Why did the Nobel Committee Award the Peace Prize to Liberian President Ellen Johnson Sirleaf one week before the Presidential election?
By Jack Hamilton, 7 Oct, 2011
Today’s award of the Nobel Peace Prize to Liberian President Ellen Johnson Sirleaf has stirred controversy. The ‘Iron Lady’ said this morning that she is humbled by the award and has stated that it is an award for the people of Liberia. However, the timing of the award, coming one week before the Presidential elections in Liberia, has brought forth claims of the Norwegian-based Nobel Committee interfering in the internal politics of the West African state.
President Sirleaf’s main rival in next weeks’ election, Winston Tubman, has lambasted the decision of the Nobel Committee instead declaring that “She brought war here, she is a warmonger” to the BBC Voice on Africa programme.
Such vitriol is nothing new to the first elected female leader in Africa having risen to prominence in 2005 following a civil war that left a quarter of a million people dead and the Liberian economy in tatters. This is not the issue. Rather it is the question of the timing of the award in such close proximity to the election.
Nobel Committee Chairman Thorbjoern Jagland has told reporters today that the committee does not consider domestic politics in its selection process and the spokesperson for the Liberian National Election Commission, Nathan Mulbah, has already stated that the election will go ahead as planned on October 11, four days from the award of the Nobel Peace Prize.
Peace by ‘Peace’
The Nobel Committee is no stranger to controversial timing. Awarding the prize to Barack Obama was seen by many as an over-zealous attempt by the organisation to garner attention by affixing itself to a popular President who had achieved little in the way of international peace at the time of the presentation (aside from the snide observation that he may have won due to the simple fact that he was not George W Bush). That has since been described as an incentive for the President to foster peace and security throughout the globe. This function of the peace prize should not be overlooked.
In 1998 David Trimble and John Hume were awarded the Nobel Peace Prize for their roles in facilitating the Good Friday Agreement and ushering in a more peaceful era in Northern Ireland. This was by no means a solid peace deal. Similar agreements had been reached at Sunningdale in 1973 and at Hillsborough in 1985 but failed spectacularly. The prize was a recognition of the start of a process and acted as a lightning rod for the global attention at a time when atrocities in were being carried out in the Balkans and al-Qaeda had struck in Nairobi.
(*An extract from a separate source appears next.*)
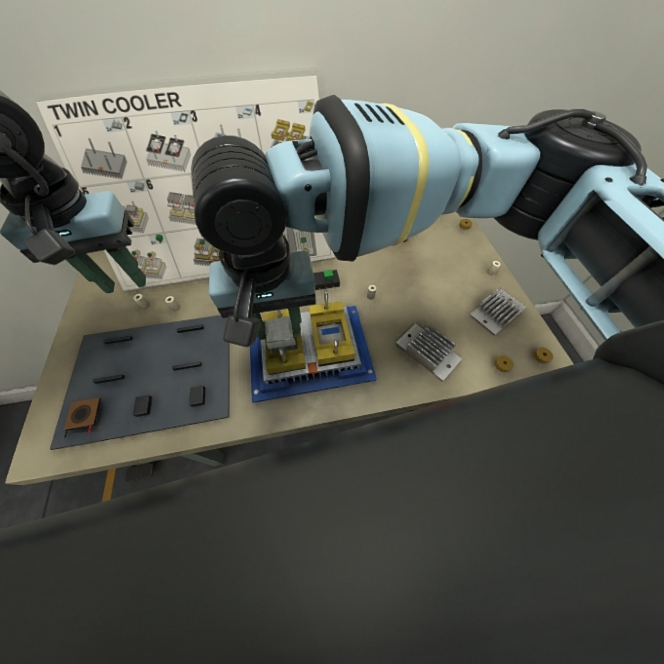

While the Peace Prize did not create the peace in Northern Ireland it associated the terms of ‘Northern Ireland’ and ‘peace’ at a global level which certainly acted as a catalyst to maintain some semblance of dialogue. It is difficult to ascertain the motives of the Committee with any great deal of certainty but one assume that they are attempting to bring the world together piece by piece: peace by ‘peace’.
Ballots not Bullets
This brings me back to Liberia. The elections will take place in a few days and there is no doubting that the Nobel Peace Prize has again drawn attention to an ongoing peace process. The Committee is surely aware that their award will have an impact on the election. Is it so wrong that they have chosen a woman who so clearly embodies the values the Nobel Committee stand for? Sirleaf has been instrumental in transforming Liberia from a post-conflict country to a developing one. Under her the economy has grown by 6.5%, free and compulsory primary education has been introduced, and doctors’ salaries have doubled. Furthermore, the election has so far been described by the electoral observers of the Carter Center as “peaceful” and “fair” as healthy competition remains between the two frontrunners, Sirleaf and Tubman.
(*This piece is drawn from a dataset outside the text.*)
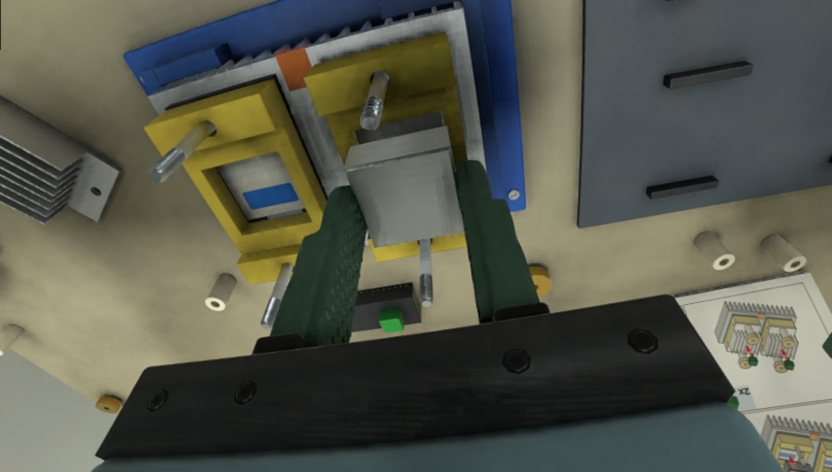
The timing of the decision will be used by the opponents of Sirleaf to frame her as a puppet of foreign interests but it was not her choice. However it was Sirleaf’s actions led to her accolade and these actions will surely prove to be more influential come October 11. Neither Sirleaf nor the people of Liberia are the puppets of foreign intervention and such a claim devalues the progress that has been made in the past six years.
Today’s award is recognition of those achievements as well as an incentive to continue the difficult rebuilding process, whatever the outcome of the election. However with the objectives of the Nobel Committee being repeatedly questioned, the jury is out on the future of the prize.